DEPRECIATION AND AMORTIZATION

         Depreciation and amortization expenses increased from $116,369 in
fiscal 2000 to $301,064 in fiscal 2001. The addition of new product molds in
Hong Kong and the opening of a new Hong Kong office contributed to this
increase. Also contributing to this increase was the expansion of our home
office in Coconut Creek into another unit next to our existing office space.

OTHER EXPENSES

         Other expenses decreased from $947,982 in fiscal year 2000 to $839,572
in fiscal year 2001. This is primarily due to the expense in fiscal 2000 of
non-cash based guarantee fees.

         Loss on accounts receivable due to factoring was 0.25% of total
revenues in fiscal 2001 compared to 2.3% of total revenues in fiscal 2000. This
decrease is due to the favorable factoring rates negotiated for the year.


                                       10
<PAGE>

INCOME TAX EXPENSE

         The Company files separate tax returns for the parent and for the Hong
Kong Subsidiary. The income tax expense (benefit) consists of taxes associated
with federal, foreign and state income taxes in the consolidated statement of
income.

         During fiscal 2001, the Company showed a profit in both the U.S. parent
company and International SMC, its wholly-owned Hong Kong subsidiary. The U.S.
parent company's tax liability was eliminated due to the utilization of
operating loss carryforwards from prior years. As a result of this, the income
tax recognized in fiscal 2001 in the amount of $23,320 is a result of the
federal alternative minimum tax. Although the Company's NOL expires on various
dates through 2019, the Company expects to utilize the remaining NOL in fiscal
year 2003.

         The Company's Hong Kong subsidiary applied for a Hong Kong offshore
claim income tax exemption for the calendar year ended March 31, 2001.
Management believes that the exemption will be approved because the source of
all profits of the Hong Kong subsidiary is from exporting to customers outside
of Hong Kong. Accordingly, no provision for foreign income taxes on the profits
of the Hong Kong subsidiary has been made. As of June 20, 2002, the Hong Kong
offshore claim exemption for fiscal 2001 has not been approved.

NET INCOME

         Net income after taxes (tax benefit) for the fiscal year ended March
31, 2001 and 2000 was $4,164,701 and $737,985, respectively. The increase in
sales and stability of general expenses are attributed to the increased bottom
line. The tax expense for fiscal 2001 is due to alternative minimum tax. The
Company has remaining net operating loss carry forwards to cover US taxes that
may have been due on the profitability of the Company.

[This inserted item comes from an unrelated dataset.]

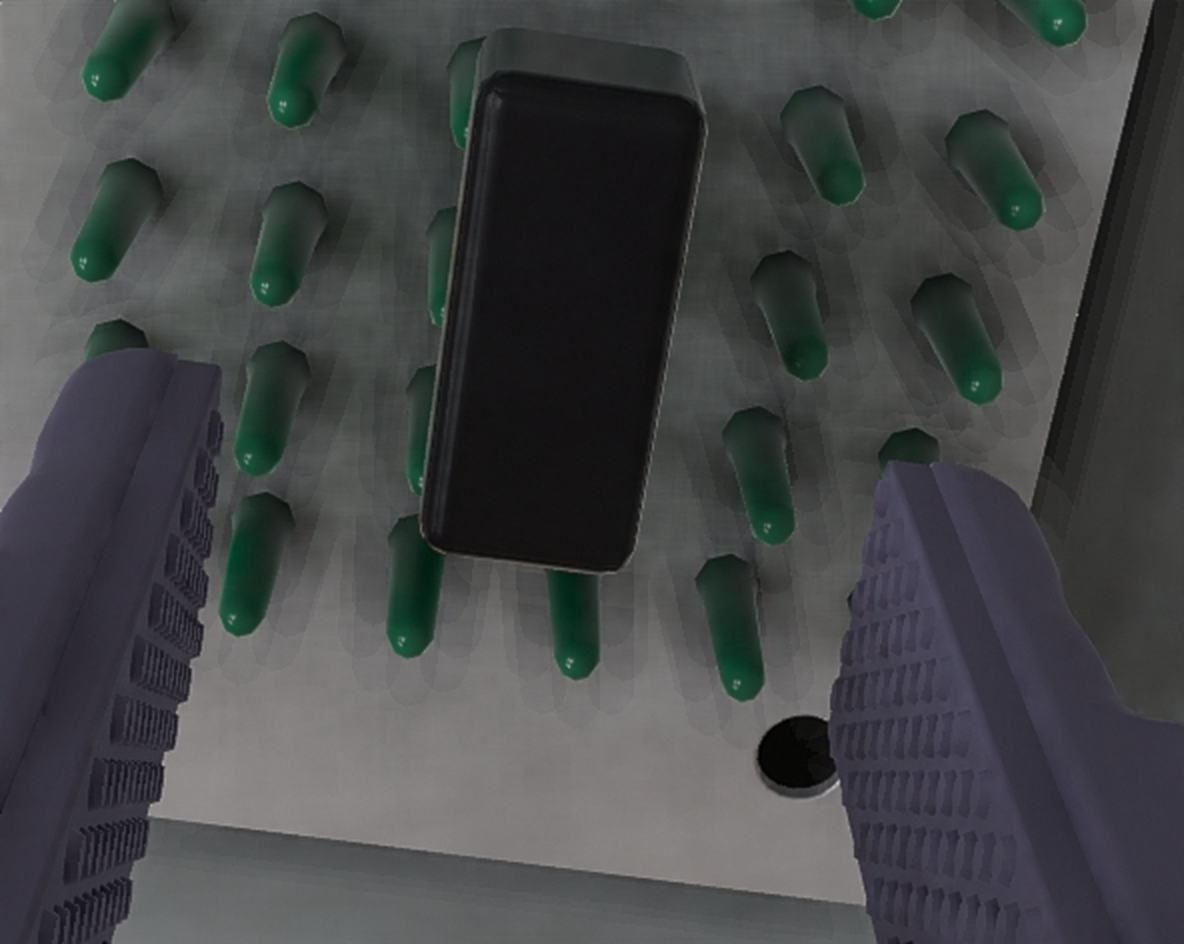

LIQUIDITY AND CAPITAL RESOURCES

         At March 31, 2002, the Company had current assets of $20,451,705 and
total assets of $21,664,451 compared to current assets of $9,016,324 and total
assets of $10,509,682 at March 31, 2001. This increase in current assets and
total assets is primarily due to the increase in (i) cash and cash equivalents
due to increased sales and collections of accounts receivable, (ii) accounts
receivable for sales in the fourth quarter and (iii) inventories. In the fourth
quarter of 2002, Best Buy began taking our goods on a consignment basis instead
of a purchase basis. We recorded approximately $2.875 million in sales returns
and reversed related costs of sales in February 2002 and Best Buy retained the
inventory on a consignment basis. From the date of the sales returns through
March 31, 2002, we recorded approximately $2.442 million of sales from the
consignment inventory. We increased our inventory levels as of March 31, 2002,
in anticipation of the potential strike by longshoremen and other dockworkers on
the California seaboard in July 2002.

         Current liabilities increased to $3,194,377 as of March 31, 2002,
compared to $1,591,021 at March 31, 2001. This increase in current liabilities
is primarily due to the accrual of expenses for royalties, management bonuses
and allowances for advertising expenses among others. At March 31, 2002, the
balance of the credit facility with LaSalle Business Credit was zero. Increased
royalty expenses include royalty expenses payable to MTV for the sale of
licensed merchandise, as well as other agencies and publishers with whom we hold
licenses for our recorded music.

         The Company's stockholders' equity increased to $18,470,074 as of March
31, 2002 from $8,918,661 as of March 31, 2001, due to the exercise of options
and warrants, the write off of deferred guarantee fees and the current fiscal
year net income.

         Cash flows provided by operating activities were $2,954,687 during the
fiscal year ended March 31, 2002. Cash flows were used in operating activities
primarily due to increases in accounts receivable in the amount of $3,114,627
and inventory in the amount of $4,460,890. Cash flows were provided by operating
activities primarily due to an increase in accounts payable and accrued expenses
in the amount of $1,563,603 and net income of $8,065,282. These increases are a
direct result of the increased volume of sales for the fiscal year.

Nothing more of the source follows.